Thus, the supporting force is evenly distributed and the rope is protected by
the support member(s). In the preferred embodiment, the support member(s)
delimit a cylindrical inner space and surround(s) radially said rope reel. The
inner rim of the cylindrical inner space is in contact with the rope reel along
majority of the rim of the rope reel, more preferably along more than 80 % of
the rim of the rope reel, or even along complete rim of the rope reel.
In a preferred embodiment said reinforcing fibers are parallel with the length
direction of the rope. The straight structure provides a high bending rigidity,
whereby a great force to bend the rope into spiral form is required. Thereby,
the storing solution as disclosed is especially advantageous with this rope.
Preferably, the load bearing member(s), as well as the reinforcing fibers are
parallel with the length direction of the rope, and thereby substantially
untwisted relative to each other. The fibers are thus aligned with the force
when the rope is pulled, which facilitates good tensile stiffness. Also, behaviour
during bending is advantageous as the load bearing members retain their
structure during bending. The wear life of the rope is, for instance long
because no chafing takes place inside the rope. Preferably, individual
reinforcing fibers are homogeneously distributed in said polymer matrix.
Preferably, over 50% of the cross-sectional square area of the load-bearing
member consists of said reinforcing fiber.
In a preferred embodiment each of said load bearing member(s) has width
larger than thickness thereof as measured in width-direction of the rope.
In a preferred embodiment said one or more load bearing members is/are
embedded in elastomeric coating.
In a preferred embodiment the rope comprises a plurality of said load bearing
members adjacent in width-direction of the rope.

In a preferred embodiment the rope reel is formed by the rope wound in a two-
dimensional spiral form.
In a preferred embodiment that the rope reel is formed by the rope wound in a
three-dimensional spiral form.
In a preferred embodiment it comprises a second rope reel, consisting of a
second rope wound in a spiral form the second rope being a rod having a
straight form when in rest state and elastically bendable away from the straight
form. The rope is thereby self-reversible to straight form from bent form. The
second rope is under substantial bending tension in said spiral form, the outer
rim of the second rope reel radially compressing against the inner rim of said
first rope reel, directly or via intermediate support elements, such as paddings,
surrounding the second rope reel, as an effect of said bending tension.

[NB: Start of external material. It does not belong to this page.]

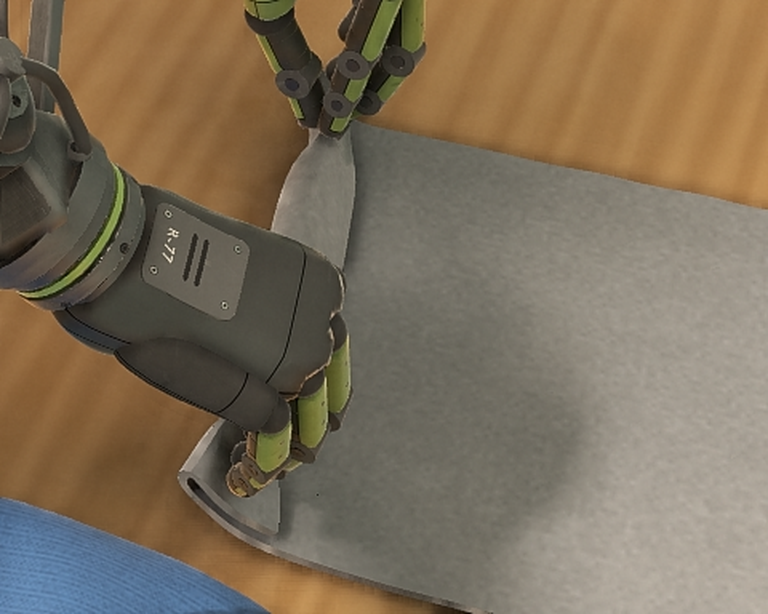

In a preferred embodiment the second rope is wound in a spiral form with
several rope rounds, including at least an outermost rope round having an
outer rim, and forming at least part of the aforementioned outer rim of the
second rope reel, radially compressing against the inner rim of said first rope
reel, directly or via intermediate support elements surrounding the second rope
reel, as an effect of said bending tension , as well as several inner rope rounds
each having an outer rim radially compressing, as an effect of said bending
tension, against the inner rim of the rope round next in radial direction.
In a preferred embodiment said one or more support members delimit(s) a
cylindrical inner space. Said cylindrical inner space has preferably in axial
direction open side via which the reel can be brought inside the inner space
and/or via which the rope can be guided away from the rope reel.

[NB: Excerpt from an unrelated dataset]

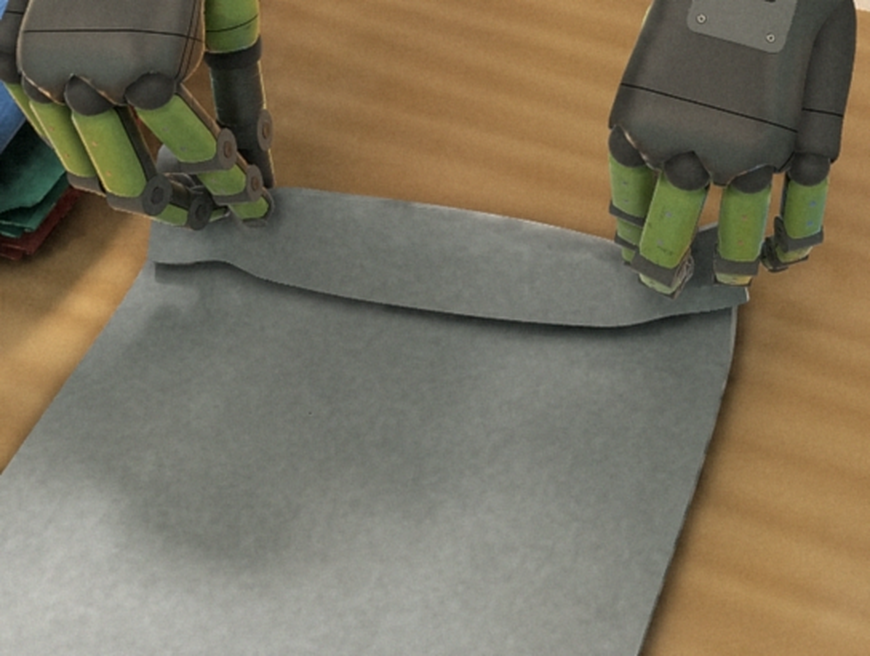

In a preferred embodiment the support body comprises a support drum formed
by said one or more support members delimiting a cylindrical inner space.

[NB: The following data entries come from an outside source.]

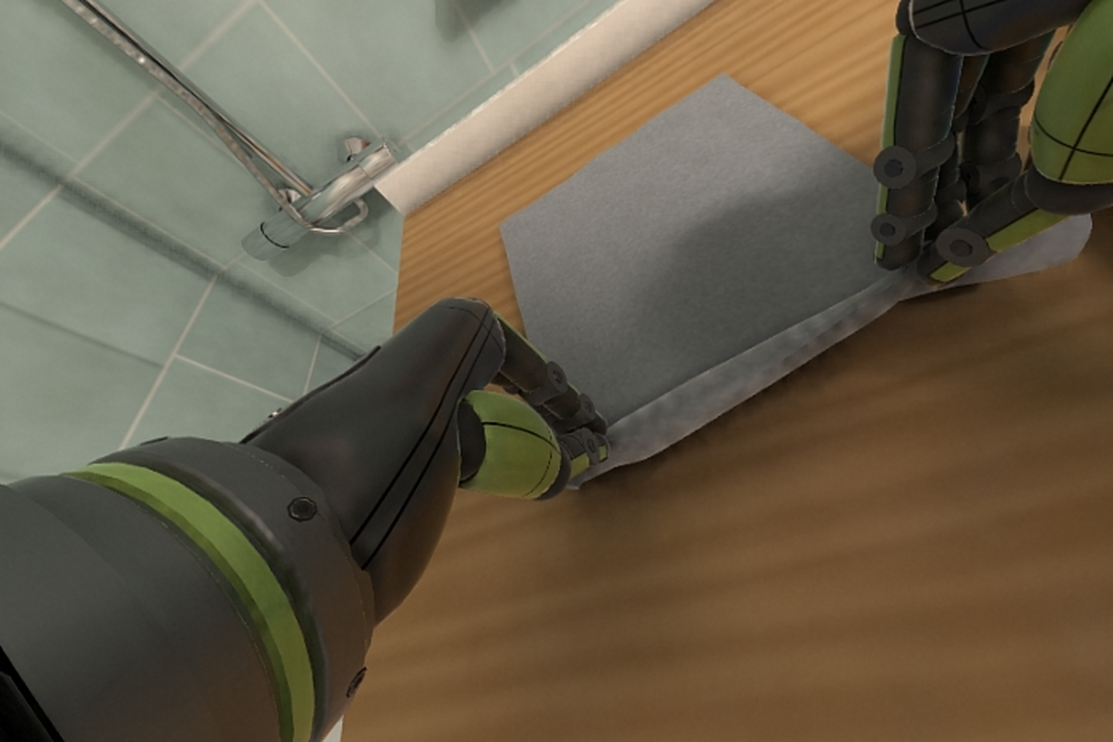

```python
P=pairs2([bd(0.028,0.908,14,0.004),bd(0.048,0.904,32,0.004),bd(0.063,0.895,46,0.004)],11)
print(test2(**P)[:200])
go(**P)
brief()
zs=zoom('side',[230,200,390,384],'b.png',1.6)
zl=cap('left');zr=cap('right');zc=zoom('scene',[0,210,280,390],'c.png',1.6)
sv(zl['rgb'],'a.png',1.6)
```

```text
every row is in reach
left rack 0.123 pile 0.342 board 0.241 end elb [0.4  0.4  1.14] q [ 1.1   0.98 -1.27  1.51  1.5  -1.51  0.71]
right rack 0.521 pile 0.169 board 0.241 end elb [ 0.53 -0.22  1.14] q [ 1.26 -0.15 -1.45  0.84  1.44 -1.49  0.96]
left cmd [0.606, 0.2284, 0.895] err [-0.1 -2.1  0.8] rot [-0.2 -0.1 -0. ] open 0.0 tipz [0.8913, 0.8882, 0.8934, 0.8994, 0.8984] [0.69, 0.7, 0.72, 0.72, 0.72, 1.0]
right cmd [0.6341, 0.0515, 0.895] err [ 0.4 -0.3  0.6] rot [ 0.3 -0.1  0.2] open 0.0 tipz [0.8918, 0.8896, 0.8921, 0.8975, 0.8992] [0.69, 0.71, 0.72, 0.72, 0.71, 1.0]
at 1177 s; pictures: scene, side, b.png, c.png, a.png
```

In a preferred embodiment the support drum is made of one or more bent
fiberboard members bent or otherwise molded into curved shape. The curved

form is preferably an arc form with inner radius of curvature corresponding to
that of the outer radius of rope reel.
In a preferred embodiment the support body comprises a support shaft via
which the rope storage unit can be rotatably mounted.
In a preferred embodiment the support shaft is positioned within the free
central space inside the rope reel, coaxially with the rope reel.
In a preferred embodiment the rope reel delimit(s) a free central space inside
the rope reel, and the rope wound in a spiral form has an end extending from
the outer rim of the rope reel and an end extending from the inner rim of the
rope reel, the rope being unwindable by guiding the end extending from the
inner rim away from the rope reel via said free central space. Said central
space is preferably cylindrical.
In a preferred embodiment the rope is wound in a spiral form with several rope
rounds, including at least an radially outermost rope round, and an radially
innermost rope round, rope being unwindable rope round by rope round
starting from the innermost rope round.
In a preferred embodiment the rope has a first end and a second end, the first
end particularly forming an end for the outermost round and the second end
particularly forming an end for the innermost rope round.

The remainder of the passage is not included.